Temperature | Salinité | Si(OH)4 | NH4+ | NO2− | NO3− | PO43− | N:P | Si:P | Si:N | |
Phytoplancton total | ns | ns | 0,572** | ns | ns | 0,463* | ns | ns | 0,537* | ns |
Phyto. potentiellement toxique | ns | ns | ns | 0,704** | ns | ns | ns | 0,510* | ns | ns |
Dinoflagellés | ns | ns | ns | 0,859** | ns | ns | ns | 0,765** | ns | ns |
Diatomées | 0,607** | ns | −0,456* | ns | ns | ns | ns | −0,456* | ns | ns |
Flagellés | ns | ns | 0,704** | ns | ns | ns | ns | ns | 0,635** | 0,443* |
Alexandrium spp. | ns | ns | ns | 0,962** | ns | ns | ns | 0,831** | ns | ns |
Durant toute la période d’échantillonnage, une limitation en Si (Si:N < 1 et Si:P < 16:1 ; Fig. 3b, c) et une limitation en P (N:P > 16:1 ; Fig. 3a) ont été probables, entre autre, en novembre 2007 et septembre 2008 pendant lesquels, Alexandrium a proliféré (Fig. 5). Ces résultats suggèrent que la pullulation des espèces d’Alexandrium est surtout dépendante de l’élément N, plus particulièrement de l’azote ammoniacal. Ceci est en accord avec les observations de Franco et al. [38] qui ont reporté une prolifération d’A. minutum lorsque le rapport N:P > 16:1.
5 Conclusions
Cette présente étude a montré qu’au niveau de la lagune de Bizerte, le genre Alexandrium a été présent sporadiquement durant la période allant de novembre 2007 à février 2009. Cependant, lors de son apparition, le genre a accusé des abondances cellulaires très élevées qui ont dépassé les concentrations du seuil d’alerte (104 cellules L−1) fixées par [35]. Les concentrations maximales d’Alexandrium (jusqu’à 7 × 105 cellules L−1) ont été observées en automne, période des vents violents. Ceci pourrait être expliqué d’une part par la remise en suspension des sédiments contenant des kystes de ce dinoflagellé et d’autre part par la présence de facteurs favorables au développement de ces kystes. L’abondance d’Alexandrium a coïncidé avec des concentrations élevées d’ammonium. Cette abondance a été aussi corrélée positivement avec le rapport N:P ce qui est peu commun dans d’autres milieux aquatiques. Ceci suggère une préférence et une adaptation de ce genre aux concentrations très élevées en ammonium caractérisant le site d’étude.

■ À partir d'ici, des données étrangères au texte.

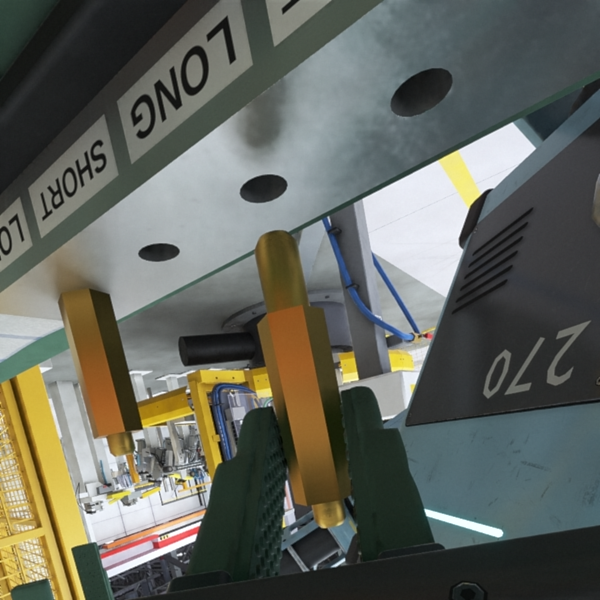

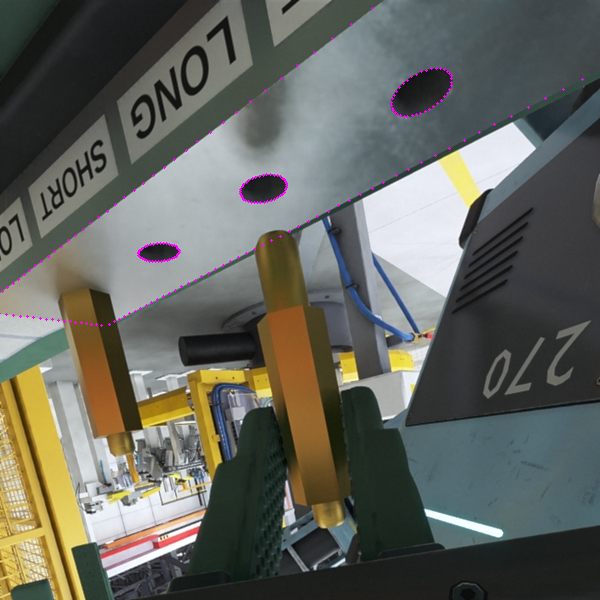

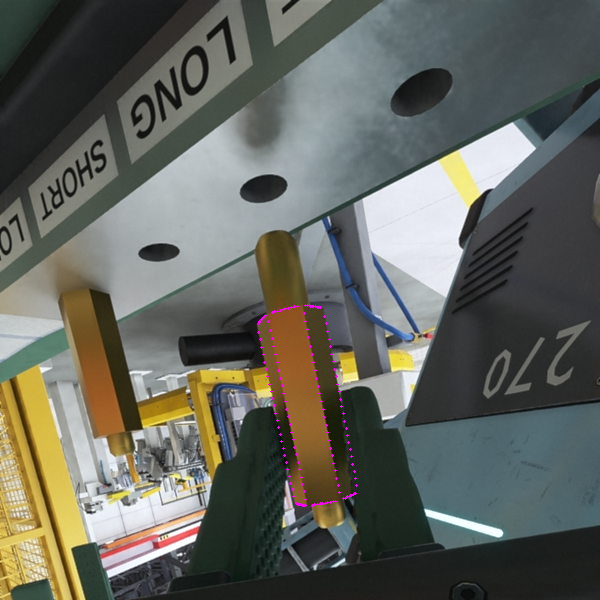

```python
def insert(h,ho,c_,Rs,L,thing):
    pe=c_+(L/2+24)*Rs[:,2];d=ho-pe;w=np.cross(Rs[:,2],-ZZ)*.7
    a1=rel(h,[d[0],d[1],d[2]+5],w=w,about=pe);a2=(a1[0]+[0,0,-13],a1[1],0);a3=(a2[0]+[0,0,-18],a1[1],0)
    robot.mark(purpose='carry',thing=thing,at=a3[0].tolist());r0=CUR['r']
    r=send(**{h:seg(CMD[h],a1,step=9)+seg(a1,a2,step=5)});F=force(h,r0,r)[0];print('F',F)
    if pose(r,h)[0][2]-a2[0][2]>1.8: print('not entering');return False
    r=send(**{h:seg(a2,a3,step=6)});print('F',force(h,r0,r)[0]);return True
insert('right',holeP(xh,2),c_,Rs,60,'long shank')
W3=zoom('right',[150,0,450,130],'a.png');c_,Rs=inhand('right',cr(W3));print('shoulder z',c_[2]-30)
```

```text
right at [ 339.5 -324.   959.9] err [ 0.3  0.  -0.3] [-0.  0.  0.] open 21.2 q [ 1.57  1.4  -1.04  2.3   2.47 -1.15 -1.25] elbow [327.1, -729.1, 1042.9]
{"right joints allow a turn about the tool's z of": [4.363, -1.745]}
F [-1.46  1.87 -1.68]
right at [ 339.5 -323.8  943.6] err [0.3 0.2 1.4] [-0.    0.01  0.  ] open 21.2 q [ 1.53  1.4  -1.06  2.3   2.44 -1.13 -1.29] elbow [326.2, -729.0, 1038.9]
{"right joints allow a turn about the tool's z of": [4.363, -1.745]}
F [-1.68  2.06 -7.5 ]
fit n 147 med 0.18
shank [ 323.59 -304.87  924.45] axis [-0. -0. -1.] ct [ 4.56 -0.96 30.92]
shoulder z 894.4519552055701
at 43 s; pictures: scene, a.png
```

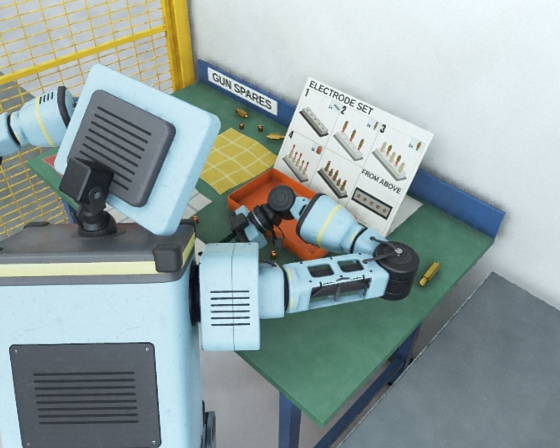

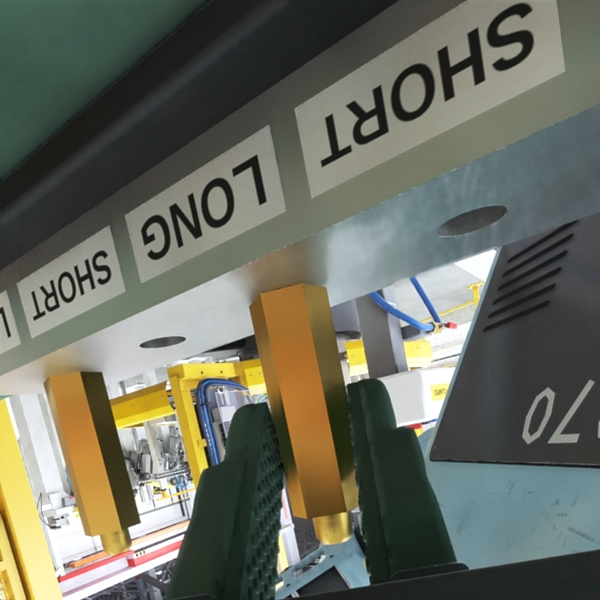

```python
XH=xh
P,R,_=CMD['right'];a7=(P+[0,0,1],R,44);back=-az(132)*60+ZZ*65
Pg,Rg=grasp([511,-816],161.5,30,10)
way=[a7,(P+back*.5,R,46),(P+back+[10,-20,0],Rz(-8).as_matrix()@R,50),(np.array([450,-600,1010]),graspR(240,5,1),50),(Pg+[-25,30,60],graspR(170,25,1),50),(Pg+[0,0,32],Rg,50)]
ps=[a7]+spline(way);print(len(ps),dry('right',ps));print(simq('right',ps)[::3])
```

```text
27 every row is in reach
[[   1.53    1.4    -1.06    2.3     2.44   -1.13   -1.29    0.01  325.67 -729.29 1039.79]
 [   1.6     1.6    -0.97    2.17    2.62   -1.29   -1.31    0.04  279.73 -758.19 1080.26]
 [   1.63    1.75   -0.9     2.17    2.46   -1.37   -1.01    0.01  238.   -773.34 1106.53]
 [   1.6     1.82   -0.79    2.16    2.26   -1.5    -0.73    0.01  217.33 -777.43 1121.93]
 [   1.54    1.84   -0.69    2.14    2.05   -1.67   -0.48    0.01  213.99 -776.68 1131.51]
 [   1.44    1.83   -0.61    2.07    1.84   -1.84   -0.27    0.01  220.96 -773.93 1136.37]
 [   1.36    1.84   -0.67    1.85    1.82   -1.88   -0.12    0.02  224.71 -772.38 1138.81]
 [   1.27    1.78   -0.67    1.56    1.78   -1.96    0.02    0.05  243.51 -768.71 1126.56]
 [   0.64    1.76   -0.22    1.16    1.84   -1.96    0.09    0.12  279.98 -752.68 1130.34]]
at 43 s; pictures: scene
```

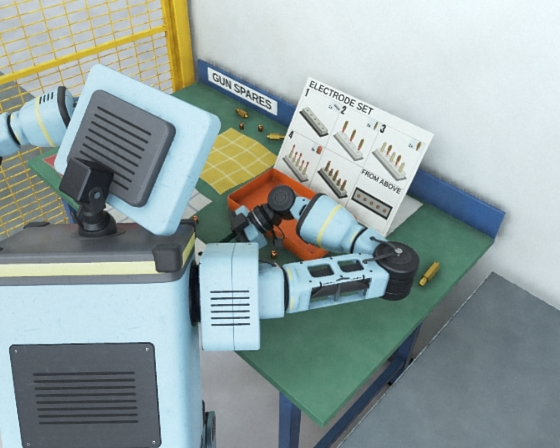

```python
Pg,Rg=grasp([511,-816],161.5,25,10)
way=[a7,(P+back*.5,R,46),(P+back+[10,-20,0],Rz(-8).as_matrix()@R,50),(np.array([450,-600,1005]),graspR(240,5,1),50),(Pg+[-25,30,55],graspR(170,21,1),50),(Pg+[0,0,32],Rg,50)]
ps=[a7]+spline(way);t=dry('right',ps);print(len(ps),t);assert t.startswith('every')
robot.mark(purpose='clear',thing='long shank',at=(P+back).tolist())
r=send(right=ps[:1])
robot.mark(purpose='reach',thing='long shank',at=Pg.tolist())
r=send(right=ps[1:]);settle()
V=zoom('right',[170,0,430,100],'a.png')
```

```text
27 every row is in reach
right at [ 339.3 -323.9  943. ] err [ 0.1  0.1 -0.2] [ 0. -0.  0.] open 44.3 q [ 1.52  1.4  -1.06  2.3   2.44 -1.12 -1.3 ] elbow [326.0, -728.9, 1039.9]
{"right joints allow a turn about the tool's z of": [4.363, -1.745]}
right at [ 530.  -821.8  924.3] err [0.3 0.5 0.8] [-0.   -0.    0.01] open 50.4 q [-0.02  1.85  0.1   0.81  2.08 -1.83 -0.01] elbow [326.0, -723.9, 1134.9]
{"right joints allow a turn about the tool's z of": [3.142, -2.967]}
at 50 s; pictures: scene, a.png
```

La lagune de Bizerte est une importante zone de production conchylicole. La présence, même sporadique, des espèces d’Alexandrium à des concentrations élevées pourrait constituer un obstacle au développement de l’aquaculture dans la région et un danger aux consommateurs. Une surveillance régulière de ce dinoflagellé dans les eaux de la lagune et de la saxitoxine dans la chair des bivalves s’averre donc nécessaire.
Déclaration d’intérêts
Les auteurs déclarent ne pas avoir de conflits d’intérêts en relation avec cet article.
Remerciements
Nous remercions deux anonymes reviewers pour leurs commentaires utiles.